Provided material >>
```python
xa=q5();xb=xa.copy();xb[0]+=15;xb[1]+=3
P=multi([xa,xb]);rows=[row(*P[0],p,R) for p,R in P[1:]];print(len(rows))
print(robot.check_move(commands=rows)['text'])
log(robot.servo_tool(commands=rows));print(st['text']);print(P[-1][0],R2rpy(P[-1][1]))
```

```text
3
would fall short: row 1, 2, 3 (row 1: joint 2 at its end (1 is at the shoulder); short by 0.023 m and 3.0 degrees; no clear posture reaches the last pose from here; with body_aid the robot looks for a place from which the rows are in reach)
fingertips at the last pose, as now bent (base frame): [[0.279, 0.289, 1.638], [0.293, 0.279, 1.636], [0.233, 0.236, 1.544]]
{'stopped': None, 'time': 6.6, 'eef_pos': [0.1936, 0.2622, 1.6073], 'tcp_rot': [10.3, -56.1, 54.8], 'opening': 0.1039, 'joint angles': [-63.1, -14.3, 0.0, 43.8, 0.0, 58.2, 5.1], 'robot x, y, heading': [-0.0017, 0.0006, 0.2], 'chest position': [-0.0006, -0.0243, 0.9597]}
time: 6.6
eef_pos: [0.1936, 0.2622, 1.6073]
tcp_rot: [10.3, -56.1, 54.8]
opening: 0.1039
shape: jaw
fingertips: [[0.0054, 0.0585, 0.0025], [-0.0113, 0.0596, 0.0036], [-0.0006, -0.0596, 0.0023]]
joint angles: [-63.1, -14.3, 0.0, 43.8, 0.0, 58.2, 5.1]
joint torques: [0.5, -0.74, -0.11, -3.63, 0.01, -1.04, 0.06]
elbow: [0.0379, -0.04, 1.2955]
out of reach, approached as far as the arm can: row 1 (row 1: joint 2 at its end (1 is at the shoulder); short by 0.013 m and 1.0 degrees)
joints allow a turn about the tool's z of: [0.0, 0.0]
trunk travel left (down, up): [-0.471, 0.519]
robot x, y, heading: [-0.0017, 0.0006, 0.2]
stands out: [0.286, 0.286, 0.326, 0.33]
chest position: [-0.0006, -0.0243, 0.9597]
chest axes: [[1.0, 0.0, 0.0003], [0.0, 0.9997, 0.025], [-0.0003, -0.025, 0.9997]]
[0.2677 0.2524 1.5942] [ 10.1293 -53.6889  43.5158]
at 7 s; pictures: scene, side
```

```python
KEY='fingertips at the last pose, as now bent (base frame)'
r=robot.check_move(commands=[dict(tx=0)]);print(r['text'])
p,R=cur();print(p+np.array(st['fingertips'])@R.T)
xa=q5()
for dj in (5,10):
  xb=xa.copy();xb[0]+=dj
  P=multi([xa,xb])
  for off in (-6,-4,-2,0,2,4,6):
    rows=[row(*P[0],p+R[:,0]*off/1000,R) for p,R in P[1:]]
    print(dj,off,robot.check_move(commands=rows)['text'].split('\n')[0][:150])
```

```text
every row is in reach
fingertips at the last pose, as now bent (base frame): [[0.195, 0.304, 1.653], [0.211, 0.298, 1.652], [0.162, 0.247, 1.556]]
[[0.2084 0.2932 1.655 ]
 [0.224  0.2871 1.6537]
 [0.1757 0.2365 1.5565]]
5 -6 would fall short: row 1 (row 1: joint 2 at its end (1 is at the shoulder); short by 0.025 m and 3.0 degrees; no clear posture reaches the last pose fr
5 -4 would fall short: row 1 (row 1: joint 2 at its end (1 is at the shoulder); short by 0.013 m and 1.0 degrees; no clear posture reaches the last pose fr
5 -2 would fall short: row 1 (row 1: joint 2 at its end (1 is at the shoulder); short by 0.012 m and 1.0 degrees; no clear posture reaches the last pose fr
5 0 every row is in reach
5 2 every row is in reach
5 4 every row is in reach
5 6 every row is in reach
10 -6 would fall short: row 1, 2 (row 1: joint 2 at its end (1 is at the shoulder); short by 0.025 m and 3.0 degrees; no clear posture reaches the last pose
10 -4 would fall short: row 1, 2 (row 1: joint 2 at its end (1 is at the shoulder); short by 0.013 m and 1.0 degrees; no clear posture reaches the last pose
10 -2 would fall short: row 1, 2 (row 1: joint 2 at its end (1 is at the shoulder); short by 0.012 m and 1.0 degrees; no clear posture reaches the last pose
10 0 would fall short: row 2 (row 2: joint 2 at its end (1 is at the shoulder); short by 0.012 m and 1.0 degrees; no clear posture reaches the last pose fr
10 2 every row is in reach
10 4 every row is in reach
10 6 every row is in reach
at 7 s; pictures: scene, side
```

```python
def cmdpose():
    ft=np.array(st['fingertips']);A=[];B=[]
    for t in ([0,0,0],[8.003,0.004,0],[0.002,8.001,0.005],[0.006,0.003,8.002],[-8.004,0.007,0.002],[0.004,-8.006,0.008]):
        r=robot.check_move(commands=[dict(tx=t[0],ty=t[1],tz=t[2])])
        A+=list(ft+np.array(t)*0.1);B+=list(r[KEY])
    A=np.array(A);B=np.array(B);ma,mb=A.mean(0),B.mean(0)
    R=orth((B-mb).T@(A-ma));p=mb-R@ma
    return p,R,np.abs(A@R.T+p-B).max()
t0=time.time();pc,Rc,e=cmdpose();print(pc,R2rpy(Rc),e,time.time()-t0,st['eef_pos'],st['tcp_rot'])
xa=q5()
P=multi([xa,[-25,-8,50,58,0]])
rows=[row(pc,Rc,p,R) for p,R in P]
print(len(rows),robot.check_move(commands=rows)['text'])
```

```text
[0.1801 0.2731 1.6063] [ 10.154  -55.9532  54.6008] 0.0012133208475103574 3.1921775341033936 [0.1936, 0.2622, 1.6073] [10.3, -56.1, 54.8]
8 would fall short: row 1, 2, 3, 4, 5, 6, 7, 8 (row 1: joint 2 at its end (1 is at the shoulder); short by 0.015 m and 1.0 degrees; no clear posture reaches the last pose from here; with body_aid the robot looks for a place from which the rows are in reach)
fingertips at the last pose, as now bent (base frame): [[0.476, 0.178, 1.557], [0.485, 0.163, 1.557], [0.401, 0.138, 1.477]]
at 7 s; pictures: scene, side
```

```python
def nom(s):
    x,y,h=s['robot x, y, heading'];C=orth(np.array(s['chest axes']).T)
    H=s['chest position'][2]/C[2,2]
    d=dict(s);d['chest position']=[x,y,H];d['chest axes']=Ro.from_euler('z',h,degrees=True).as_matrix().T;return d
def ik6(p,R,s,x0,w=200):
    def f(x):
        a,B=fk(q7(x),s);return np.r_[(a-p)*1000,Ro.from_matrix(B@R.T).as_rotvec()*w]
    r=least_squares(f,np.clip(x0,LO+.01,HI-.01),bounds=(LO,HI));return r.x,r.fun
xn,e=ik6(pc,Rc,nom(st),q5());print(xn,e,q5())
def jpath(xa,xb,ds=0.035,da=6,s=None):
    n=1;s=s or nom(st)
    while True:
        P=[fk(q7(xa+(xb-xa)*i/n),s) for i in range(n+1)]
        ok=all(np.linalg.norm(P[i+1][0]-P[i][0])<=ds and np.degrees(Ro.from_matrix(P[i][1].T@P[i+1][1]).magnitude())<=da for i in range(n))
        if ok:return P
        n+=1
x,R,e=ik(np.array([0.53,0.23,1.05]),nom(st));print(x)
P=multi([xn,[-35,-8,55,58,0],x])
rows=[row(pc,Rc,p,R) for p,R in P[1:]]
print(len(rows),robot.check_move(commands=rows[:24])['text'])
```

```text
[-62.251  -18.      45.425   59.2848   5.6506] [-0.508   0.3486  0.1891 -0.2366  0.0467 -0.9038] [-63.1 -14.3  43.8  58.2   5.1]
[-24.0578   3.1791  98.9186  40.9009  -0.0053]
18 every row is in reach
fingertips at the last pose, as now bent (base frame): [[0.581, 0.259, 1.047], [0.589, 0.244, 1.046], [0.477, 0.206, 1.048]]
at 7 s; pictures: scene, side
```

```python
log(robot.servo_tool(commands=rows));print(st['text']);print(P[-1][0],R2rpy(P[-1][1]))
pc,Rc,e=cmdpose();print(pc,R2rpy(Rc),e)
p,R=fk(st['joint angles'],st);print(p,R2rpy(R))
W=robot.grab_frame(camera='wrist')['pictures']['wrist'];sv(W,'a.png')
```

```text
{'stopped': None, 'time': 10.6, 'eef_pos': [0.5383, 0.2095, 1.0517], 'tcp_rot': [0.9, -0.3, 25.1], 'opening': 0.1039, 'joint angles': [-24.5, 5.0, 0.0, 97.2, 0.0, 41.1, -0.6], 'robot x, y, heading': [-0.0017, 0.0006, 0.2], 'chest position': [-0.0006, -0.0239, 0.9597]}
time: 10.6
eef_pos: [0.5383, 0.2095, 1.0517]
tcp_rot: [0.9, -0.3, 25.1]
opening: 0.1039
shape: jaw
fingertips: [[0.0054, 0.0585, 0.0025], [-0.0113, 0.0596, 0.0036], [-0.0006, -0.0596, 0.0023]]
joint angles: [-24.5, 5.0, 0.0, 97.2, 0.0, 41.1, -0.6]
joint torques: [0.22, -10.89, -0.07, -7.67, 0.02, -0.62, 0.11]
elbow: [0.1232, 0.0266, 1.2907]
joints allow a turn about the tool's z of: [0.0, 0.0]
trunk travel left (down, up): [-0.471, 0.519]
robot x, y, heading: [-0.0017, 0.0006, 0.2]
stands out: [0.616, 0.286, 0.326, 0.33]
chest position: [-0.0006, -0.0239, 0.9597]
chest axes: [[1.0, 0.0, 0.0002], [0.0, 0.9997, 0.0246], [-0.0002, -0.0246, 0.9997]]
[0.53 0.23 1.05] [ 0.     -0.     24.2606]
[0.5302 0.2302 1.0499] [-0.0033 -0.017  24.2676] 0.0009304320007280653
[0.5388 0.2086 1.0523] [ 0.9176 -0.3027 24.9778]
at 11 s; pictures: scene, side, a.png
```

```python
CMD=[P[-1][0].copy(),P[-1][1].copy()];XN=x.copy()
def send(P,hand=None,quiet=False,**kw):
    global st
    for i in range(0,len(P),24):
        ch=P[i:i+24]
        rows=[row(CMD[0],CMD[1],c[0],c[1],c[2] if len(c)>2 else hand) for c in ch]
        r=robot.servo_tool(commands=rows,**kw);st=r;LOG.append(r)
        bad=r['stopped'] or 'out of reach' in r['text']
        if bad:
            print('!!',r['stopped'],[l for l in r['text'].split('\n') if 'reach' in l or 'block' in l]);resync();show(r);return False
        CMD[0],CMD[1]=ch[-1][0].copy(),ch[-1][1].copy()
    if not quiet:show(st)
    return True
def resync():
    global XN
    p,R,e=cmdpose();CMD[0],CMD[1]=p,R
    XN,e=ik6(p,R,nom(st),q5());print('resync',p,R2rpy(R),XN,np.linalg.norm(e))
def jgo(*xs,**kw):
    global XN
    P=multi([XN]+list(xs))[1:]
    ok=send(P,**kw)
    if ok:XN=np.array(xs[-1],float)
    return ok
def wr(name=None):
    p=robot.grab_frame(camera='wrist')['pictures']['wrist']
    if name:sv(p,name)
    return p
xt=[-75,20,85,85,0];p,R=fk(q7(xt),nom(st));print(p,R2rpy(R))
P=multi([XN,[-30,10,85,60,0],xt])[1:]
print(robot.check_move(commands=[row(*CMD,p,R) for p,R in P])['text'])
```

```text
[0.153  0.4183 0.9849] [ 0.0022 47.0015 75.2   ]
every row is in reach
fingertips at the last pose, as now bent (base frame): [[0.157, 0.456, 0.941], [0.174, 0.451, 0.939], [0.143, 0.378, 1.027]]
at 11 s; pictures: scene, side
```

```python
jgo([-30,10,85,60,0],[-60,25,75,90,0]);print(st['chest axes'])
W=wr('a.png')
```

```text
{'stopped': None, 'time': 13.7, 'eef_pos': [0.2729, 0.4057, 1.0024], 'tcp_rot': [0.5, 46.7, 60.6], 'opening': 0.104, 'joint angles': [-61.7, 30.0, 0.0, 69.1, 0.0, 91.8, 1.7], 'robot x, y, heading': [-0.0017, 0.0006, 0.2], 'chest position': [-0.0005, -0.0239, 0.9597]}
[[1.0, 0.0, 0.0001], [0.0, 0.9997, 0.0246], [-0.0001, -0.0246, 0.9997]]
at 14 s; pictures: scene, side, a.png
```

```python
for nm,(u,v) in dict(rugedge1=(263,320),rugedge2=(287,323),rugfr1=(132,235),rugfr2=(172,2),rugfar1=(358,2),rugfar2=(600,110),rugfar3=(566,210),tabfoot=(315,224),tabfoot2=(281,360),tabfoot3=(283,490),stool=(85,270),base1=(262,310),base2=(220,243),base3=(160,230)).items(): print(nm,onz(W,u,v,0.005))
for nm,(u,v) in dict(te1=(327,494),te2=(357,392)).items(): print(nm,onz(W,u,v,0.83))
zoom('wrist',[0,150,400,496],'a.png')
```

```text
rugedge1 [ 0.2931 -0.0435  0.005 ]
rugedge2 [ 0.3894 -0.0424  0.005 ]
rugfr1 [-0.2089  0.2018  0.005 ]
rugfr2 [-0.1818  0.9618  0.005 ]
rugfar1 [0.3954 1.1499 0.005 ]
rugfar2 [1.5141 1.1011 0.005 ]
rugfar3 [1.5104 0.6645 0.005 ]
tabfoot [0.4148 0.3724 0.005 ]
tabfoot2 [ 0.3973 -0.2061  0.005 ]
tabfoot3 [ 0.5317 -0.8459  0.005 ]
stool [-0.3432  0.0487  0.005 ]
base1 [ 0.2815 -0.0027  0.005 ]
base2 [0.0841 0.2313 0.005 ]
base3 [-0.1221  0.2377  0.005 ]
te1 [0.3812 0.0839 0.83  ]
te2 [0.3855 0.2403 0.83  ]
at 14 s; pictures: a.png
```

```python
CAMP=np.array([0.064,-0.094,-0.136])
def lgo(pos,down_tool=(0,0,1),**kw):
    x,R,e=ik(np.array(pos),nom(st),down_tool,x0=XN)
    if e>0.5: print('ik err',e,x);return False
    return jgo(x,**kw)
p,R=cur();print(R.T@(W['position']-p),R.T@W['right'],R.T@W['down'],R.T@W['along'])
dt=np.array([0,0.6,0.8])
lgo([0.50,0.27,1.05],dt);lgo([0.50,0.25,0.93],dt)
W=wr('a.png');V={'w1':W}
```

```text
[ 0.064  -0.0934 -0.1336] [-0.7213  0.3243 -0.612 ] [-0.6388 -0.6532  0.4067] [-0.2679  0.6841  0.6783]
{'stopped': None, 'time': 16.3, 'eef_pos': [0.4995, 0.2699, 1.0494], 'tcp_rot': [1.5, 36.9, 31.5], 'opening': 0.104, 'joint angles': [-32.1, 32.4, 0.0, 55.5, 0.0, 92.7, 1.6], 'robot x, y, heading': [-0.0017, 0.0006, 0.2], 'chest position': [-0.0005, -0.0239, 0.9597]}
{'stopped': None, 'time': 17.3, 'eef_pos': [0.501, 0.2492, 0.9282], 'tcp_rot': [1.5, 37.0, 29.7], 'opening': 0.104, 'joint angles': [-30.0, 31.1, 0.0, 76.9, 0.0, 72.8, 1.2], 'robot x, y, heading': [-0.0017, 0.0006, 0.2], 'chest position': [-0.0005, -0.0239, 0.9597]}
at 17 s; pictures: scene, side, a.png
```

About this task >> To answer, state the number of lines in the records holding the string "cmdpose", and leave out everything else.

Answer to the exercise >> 4